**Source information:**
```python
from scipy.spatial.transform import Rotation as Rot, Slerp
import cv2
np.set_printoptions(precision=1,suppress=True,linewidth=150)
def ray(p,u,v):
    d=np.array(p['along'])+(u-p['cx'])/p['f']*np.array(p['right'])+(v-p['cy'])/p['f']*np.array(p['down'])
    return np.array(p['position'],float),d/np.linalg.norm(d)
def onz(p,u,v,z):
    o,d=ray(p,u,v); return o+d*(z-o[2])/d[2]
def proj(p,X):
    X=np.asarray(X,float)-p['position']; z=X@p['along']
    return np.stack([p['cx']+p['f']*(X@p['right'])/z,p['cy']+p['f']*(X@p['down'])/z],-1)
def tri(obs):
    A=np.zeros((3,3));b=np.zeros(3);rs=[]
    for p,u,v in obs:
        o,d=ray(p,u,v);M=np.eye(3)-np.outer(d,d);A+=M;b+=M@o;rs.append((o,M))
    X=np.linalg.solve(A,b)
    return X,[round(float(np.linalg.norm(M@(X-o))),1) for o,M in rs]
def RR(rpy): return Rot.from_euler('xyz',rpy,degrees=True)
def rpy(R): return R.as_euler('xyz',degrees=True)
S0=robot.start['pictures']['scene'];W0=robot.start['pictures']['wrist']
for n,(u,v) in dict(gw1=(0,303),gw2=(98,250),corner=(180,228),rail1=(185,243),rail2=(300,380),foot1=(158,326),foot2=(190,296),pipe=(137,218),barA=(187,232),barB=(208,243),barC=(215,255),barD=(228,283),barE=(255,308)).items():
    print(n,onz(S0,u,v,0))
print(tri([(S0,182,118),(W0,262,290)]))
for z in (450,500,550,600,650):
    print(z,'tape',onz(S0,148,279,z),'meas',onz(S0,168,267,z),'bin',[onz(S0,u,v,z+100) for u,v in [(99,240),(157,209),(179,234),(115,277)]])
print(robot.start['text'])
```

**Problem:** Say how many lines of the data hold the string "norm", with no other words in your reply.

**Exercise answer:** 2